I’ve not held what anyone would call a “normal” job for over ten years. I haven’t had a 52 week a year, 7 day a week, 8 hour a day career for, really, my entire adult life. That’s okay by me… it’s actually my choice. I’m easily bored and frankly hate knowing more or less precisely what I’ll be doing day in and day out for the foreseeable future. There’s nothing more terrifying than a long, flat, and clearly defined career path stretching unchanged into the future.
There’s one thing more terrifying… a fog shrouded, forested, barely defined career path that is nearly invisible and not marked with any type of discernible sign posts.
And that’s where I find myself, digging around poking bushes, and hoping that someone will come along with a map of some sort.
To fill you in, I’m a freelance costumer in the film industry. And yes that title is just as vague as it sounds. Ultimately, I’m a designer, hopefully building towards major motion pictures and t.v. series. But that’s all the way down this scary path, and there are so many forks in the road I’m not sure I’ll ever get there some days. I’ve had a lot of steps forward, and a few back… but I’m still wandering around just a little bit lost and hoping that I’m making good choices.

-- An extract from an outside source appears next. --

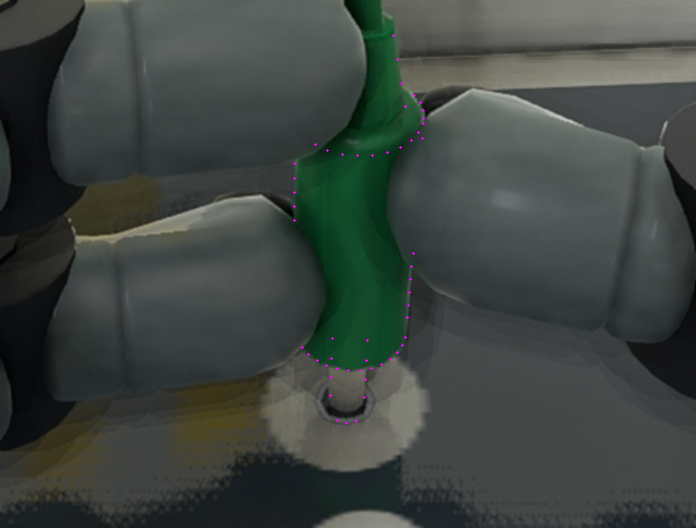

Most recently I had the good fortune to be offered some work on a rather great major network show. The original offer was for three weeks in a position that I’m not fond off, which is referred to as the “truck supervisor” (laundry, ridiculously early hours, long days, and taking crap from everyone), with possibility for further employment in a position that I much prefer. Half way through my three weeks, I was tentatively offered the truck position for the rest of the season (6 months of work in the film industry is about as close to job security as a person can get) and I found myself in a conundrum.

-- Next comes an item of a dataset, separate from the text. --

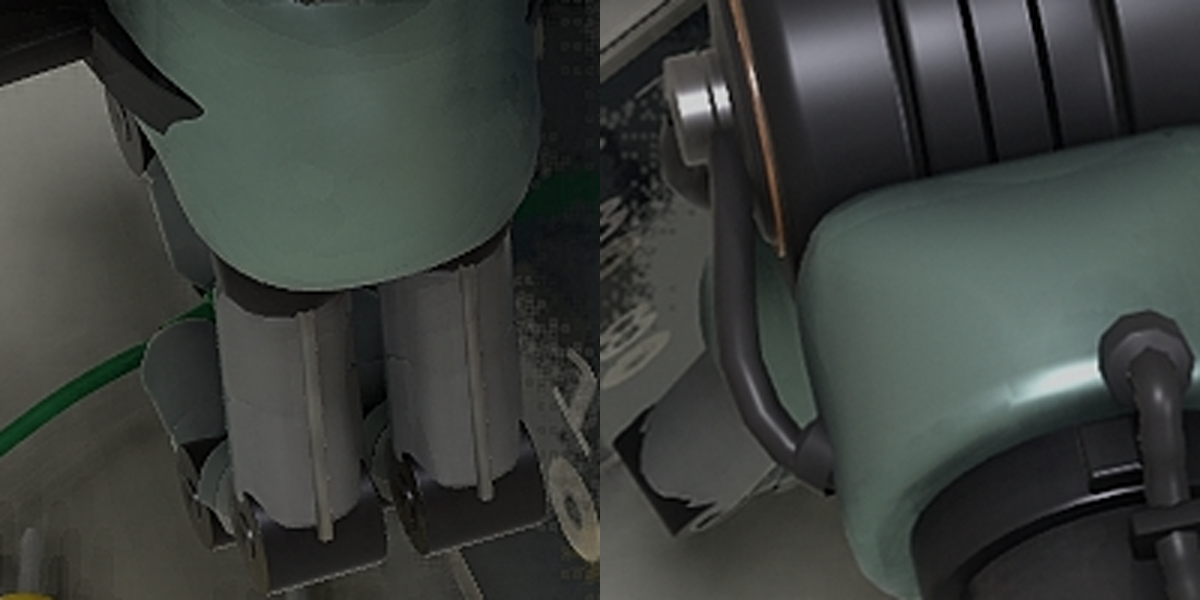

Would I take the very good money and secure pay in a position I neither enjoy nor find my strong suit… or would I walk back out into the woods of uncertainty?

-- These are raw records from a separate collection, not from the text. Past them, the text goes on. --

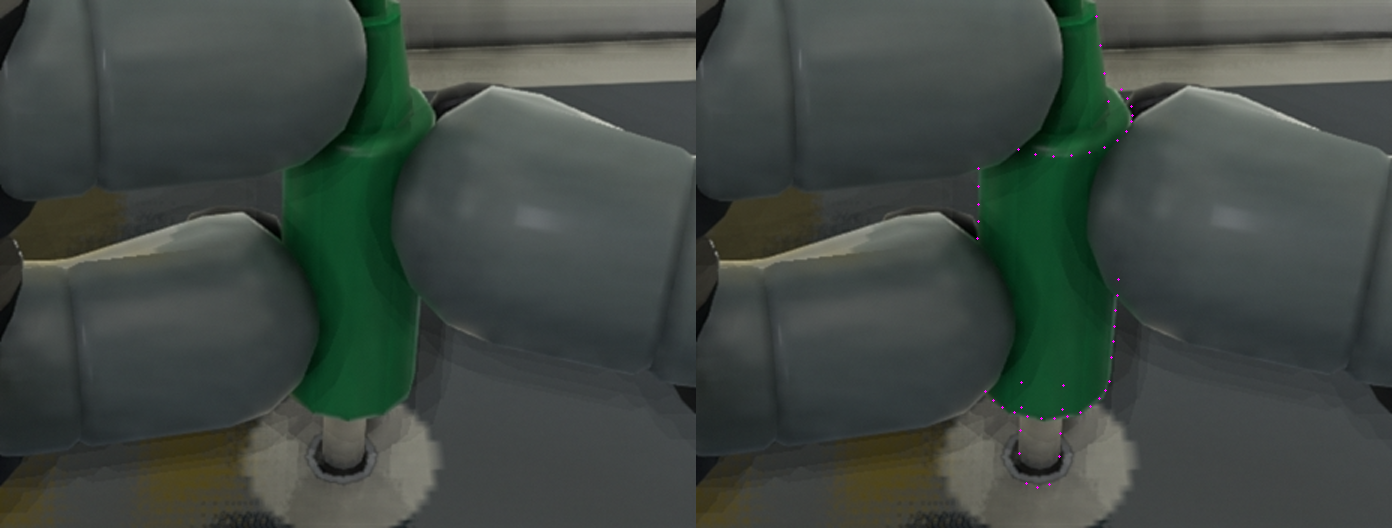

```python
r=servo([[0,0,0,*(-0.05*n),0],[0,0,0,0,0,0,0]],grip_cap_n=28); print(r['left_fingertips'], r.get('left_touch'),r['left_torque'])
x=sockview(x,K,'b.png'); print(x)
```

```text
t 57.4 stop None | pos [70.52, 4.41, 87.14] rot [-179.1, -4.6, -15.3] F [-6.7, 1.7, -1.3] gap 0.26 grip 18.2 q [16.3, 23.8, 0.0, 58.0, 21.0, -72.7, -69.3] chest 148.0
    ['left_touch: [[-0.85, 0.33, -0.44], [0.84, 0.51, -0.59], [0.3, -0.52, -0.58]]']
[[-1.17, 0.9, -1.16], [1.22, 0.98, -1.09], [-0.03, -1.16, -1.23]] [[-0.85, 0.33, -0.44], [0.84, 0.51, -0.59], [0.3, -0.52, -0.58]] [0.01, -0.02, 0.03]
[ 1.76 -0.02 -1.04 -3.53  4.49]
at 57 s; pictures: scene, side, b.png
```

Several factors came into play in my decision. The show is great, the crew friendly, the actors lovely, most of my department a delight to work with and people I could learn a lot from. The position owns your life, leaves you physically and emotionally drained, gives you about 1.5 days off a week. Every decision has its pros and cons. And it basically came down to this:
Would keeping this position make me happy… probably not. So if not, would I feel it was advancing my career or teaching me skills that I needed and didn’t already have… also, not so much.
So I did the unthinkable.
I very politely responded that I was probably not the best choice to take the position for the full season, and walked away from the job.
So here I am, wandering on this bloody overgrown path hoping another fork in the road will appear to take me a little further on towards my goal… I could really use a flashlight.